Andy Pettitte didn’t change his story. Not one bit.

Pettitte was deposed by the government in 2008.  You can read his entire testimony here.  The relevant parts of it come on pages 25-28.  There Pettitte recounts the two conversations he had about PEDs with Roger Clemens: one in 1999, one in 2005. As he did in court today, he said then that he initially believed Clemens told him in 1999 that he used PEDs. Then in 2005, Clemens said something else: that it was his wife, not Clemens himself, who used.

Obviously, it’s possible that Clemens was lying in 2005. The heat was on PED users by then. He may have wanted to make people think that he never used PEDs at all.  That may have been why Clemens said what he said about his wife, and it would not be at all unreasonable for Pettitte to assume in 2005 that Clemens was lying.

But Pettitte didn’t assume that. At least not publicly

Perhaps the most notable thing Pettite said in front of Congress back then was, “I’m saying that I was under the impression that he told me that he had taken it. And then when Roger told me that he didn’t take it, and I misunderstood him, I took it for that, that I misunderstood him.”

Calcaterra continued:

In light of that previous testimony — that Pettitte, in his own mind, concluded that he misunderstood Roger Clemens in 1999 — there had to be zero expectation that he would say with any degree of certainty this morning that Clemens told him he used PEDs in 1999.  For him to do so would require him to contradict his previously-sworn testimony.

And he did not contradict his previous testimony.
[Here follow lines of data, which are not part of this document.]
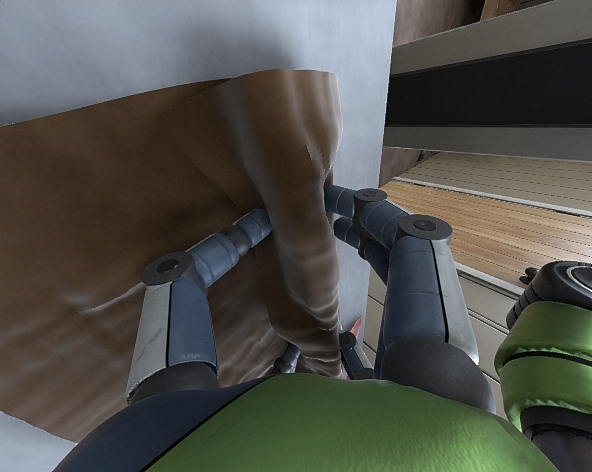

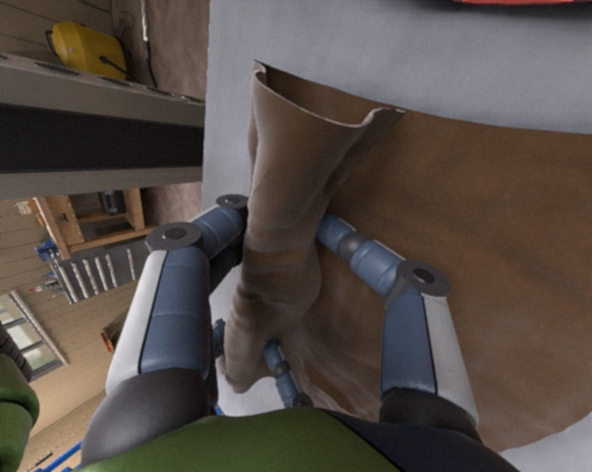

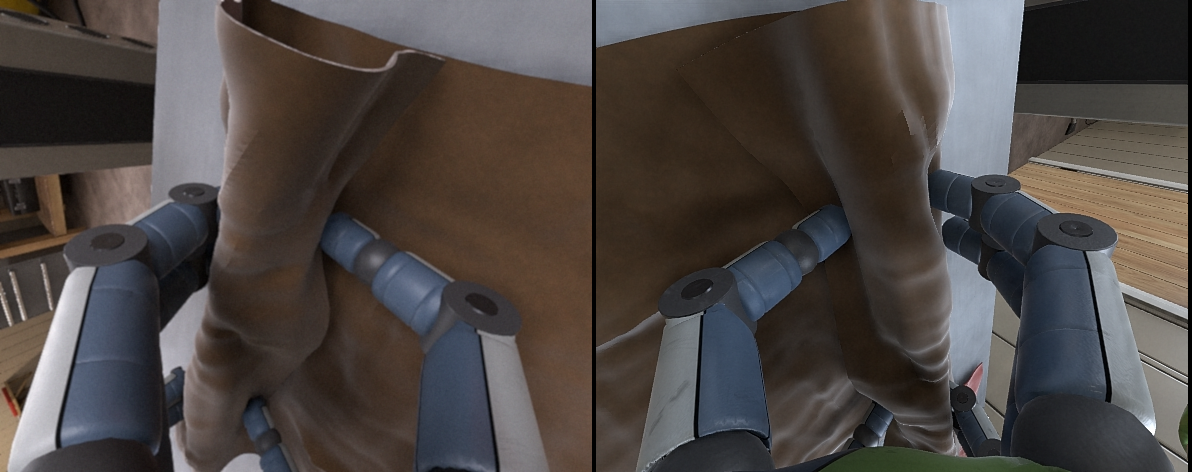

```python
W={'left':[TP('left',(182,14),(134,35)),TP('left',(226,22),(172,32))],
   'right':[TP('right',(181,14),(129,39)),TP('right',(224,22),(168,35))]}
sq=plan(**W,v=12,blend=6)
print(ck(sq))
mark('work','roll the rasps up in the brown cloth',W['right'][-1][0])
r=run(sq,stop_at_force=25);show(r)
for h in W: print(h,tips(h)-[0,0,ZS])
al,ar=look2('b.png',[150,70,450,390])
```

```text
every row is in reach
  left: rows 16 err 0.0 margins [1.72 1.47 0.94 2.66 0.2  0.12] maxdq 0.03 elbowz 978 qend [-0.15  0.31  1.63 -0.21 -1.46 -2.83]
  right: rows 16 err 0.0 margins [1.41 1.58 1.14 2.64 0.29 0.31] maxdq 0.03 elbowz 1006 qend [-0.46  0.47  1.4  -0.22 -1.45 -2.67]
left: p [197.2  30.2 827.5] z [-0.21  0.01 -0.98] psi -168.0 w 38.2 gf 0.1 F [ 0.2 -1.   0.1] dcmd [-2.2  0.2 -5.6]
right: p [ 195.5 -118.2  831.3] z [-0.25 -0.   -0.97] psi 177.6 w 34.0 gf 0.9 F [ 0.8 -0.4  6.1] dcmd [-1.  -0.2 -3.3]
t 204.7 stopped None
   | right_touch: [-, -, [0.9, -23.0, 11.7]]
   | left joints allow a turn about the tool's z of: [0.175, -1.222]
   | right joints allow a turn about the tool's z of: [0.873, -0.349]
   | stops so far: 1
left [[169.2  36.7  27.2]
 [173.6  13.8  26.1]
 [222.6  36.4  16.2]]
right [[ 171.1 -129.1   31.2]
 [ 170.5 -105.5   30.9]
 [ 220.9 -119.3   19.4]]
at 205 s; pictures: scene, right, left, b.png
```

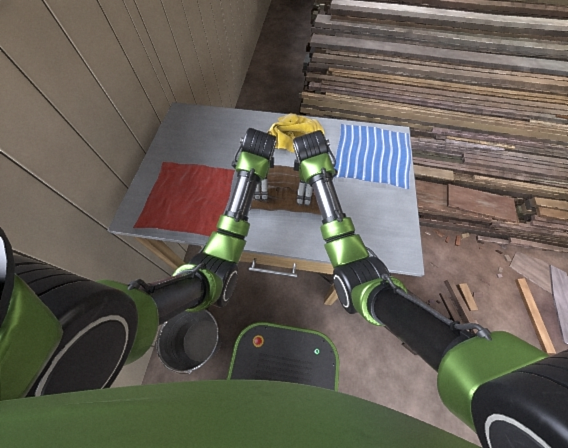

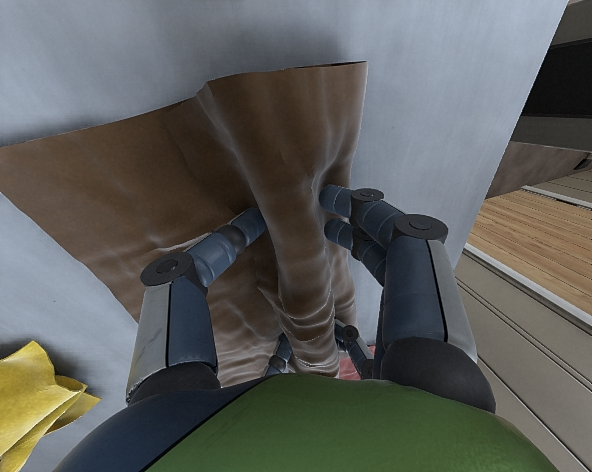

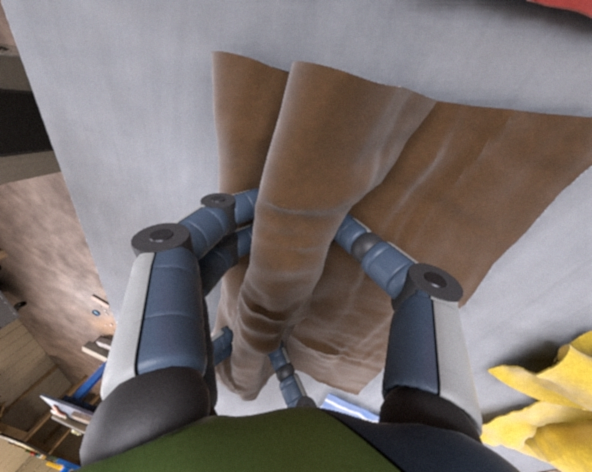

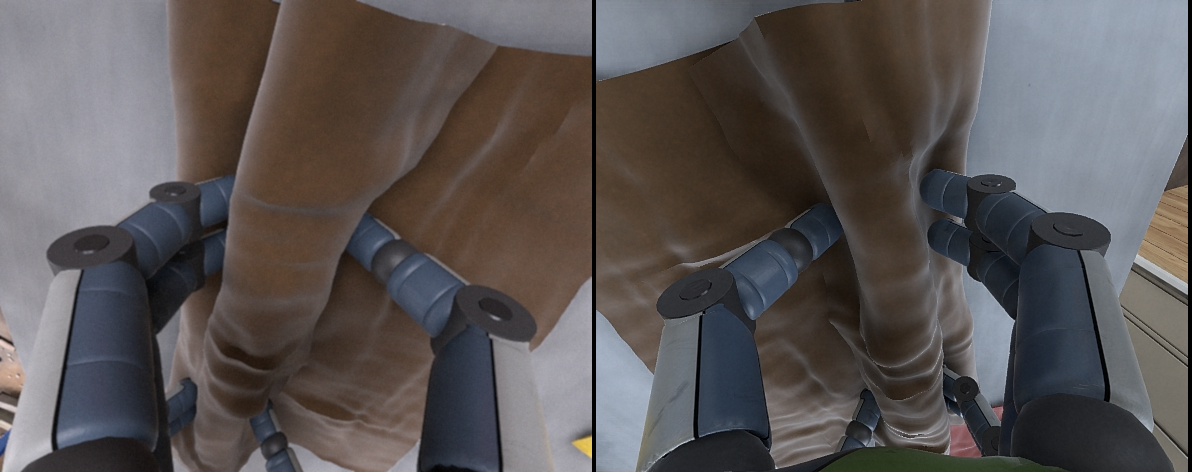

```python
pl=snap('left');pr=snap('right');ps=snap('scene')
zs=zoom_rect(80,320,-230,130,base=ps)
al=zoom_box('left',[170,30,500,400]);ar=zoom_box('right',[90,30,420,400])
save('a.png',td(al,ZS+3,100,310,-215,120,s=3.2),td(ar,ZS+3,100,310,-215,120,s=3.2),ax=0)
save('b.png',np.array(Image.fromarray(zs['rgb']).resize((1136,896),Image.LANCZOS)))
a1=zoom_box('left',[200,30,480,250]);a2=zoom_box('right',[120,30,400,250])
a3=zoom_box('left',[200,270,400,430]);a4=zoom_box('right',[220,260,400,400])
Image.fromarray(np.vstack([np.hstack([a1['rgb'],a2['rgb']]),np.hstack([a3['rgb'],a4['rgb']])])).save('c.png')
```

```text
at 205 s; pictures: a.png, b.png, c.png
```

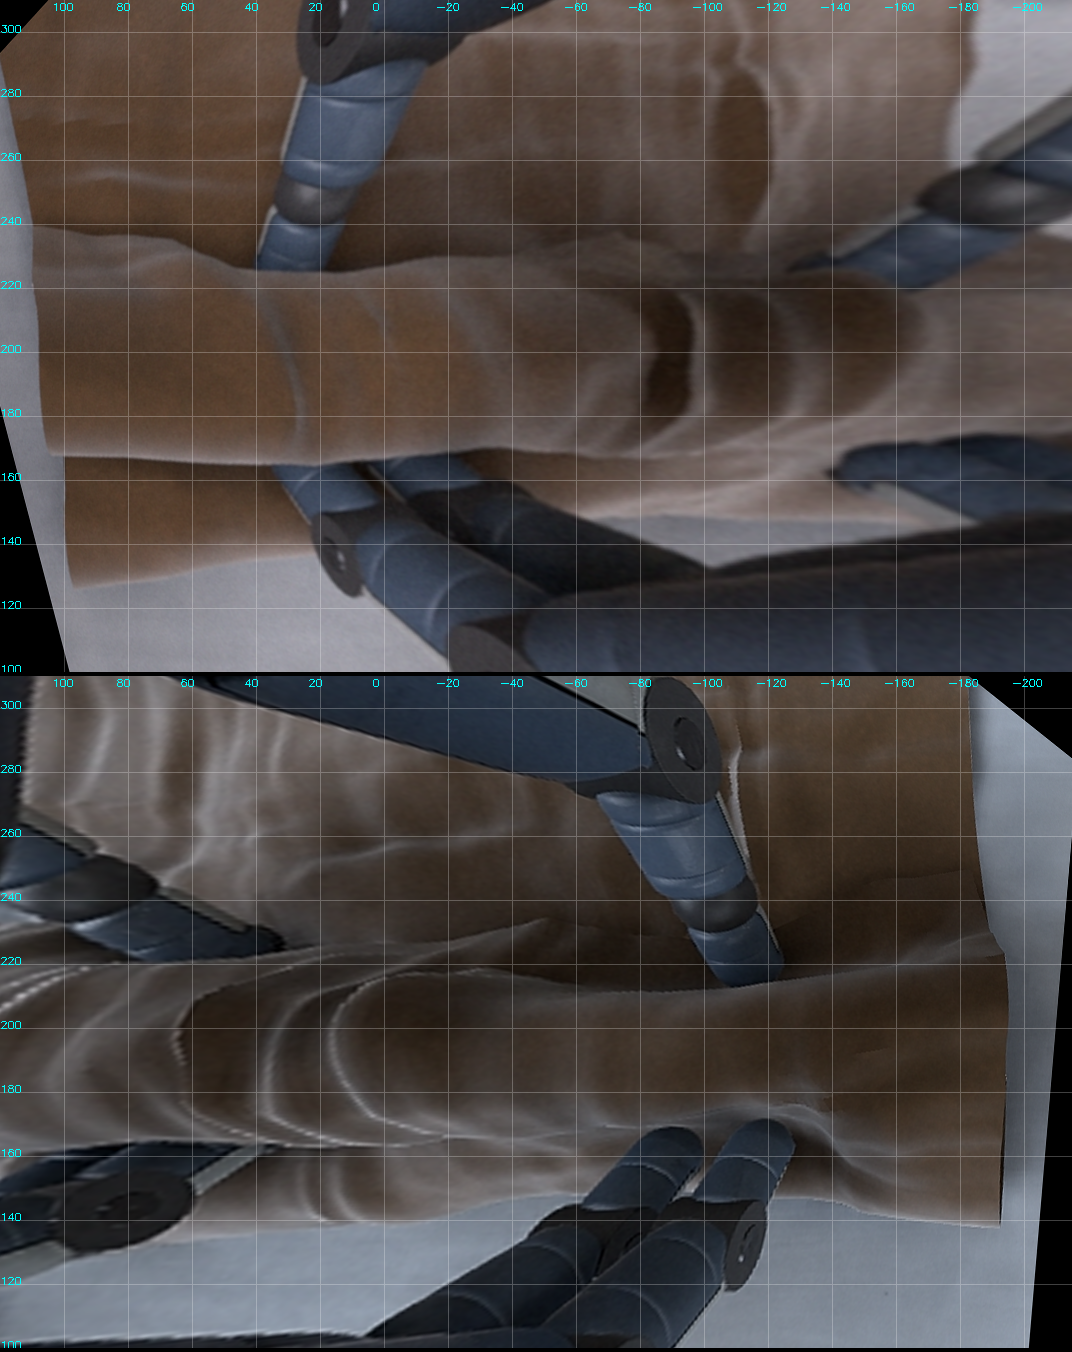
It was totally consistent.

In other words, not only is it incorrect to say that Pettitte changed his story, but to do so is to accuse him of committing the same crime Clemens has been charged with, either then or now.

That being the case, the prosecution should have seen this coming, Calcaterra wrote. Instead, even the presiding Judge Walton called them out for failing to undo the damage when they got a second crack at Pettitte after Attanasio’s cross-examination, as the New York Times‘ Juliet Macur reported:

“His testimony now before the jury is, ‘I don’t know,’ ” Walton said to Durham. “I thought that what we would hear is, ‘Mr. Pettitte, currently, what is your memory of what Mr. Clemens told you back in 1999?’ ”

“I was waiting for you to ask, and you didn’t ask that,” he told Durham.

ESPN’s Munson, a lawyer, explained that the big question now is whether Walton might rule that Pettitte’s “50-50” statement falls short of the “preponderance” of evidence standard that is often expressed as 51 percent: 

Durham and his team will argue that the quality of the evidence is the important criterion and that quantitative analysis has no role in deciding what evidence a jury should consider. They may also argue that the “50-50” phrase is an idiomatic expression of colloquial American English and has no connection to the 51 percent standard of the rules of evidence.

It will be a difficult argument, but it is an argument the prosecution must win to preserve its chances of obtaining a conviction of Clemens.

Pettitte and former Yankees trainer Brian McNamee were expected to be the only witnesses to testify that Clemens used performance-enhancing drugs, with Pettitte, as a friend of Clemens’, a born-again Christian and someone who has owned up to his own transgressions, was considered the more credible witness of the two men.

The drama will continue today with testimony from FDA investigator and former IRS agent Jeff Novitzky, who was also involved in the Barry Bonds/BALCO prosecution and the since-ended investigation of Lance Armstrong. Novitzky began testifying Wednesday.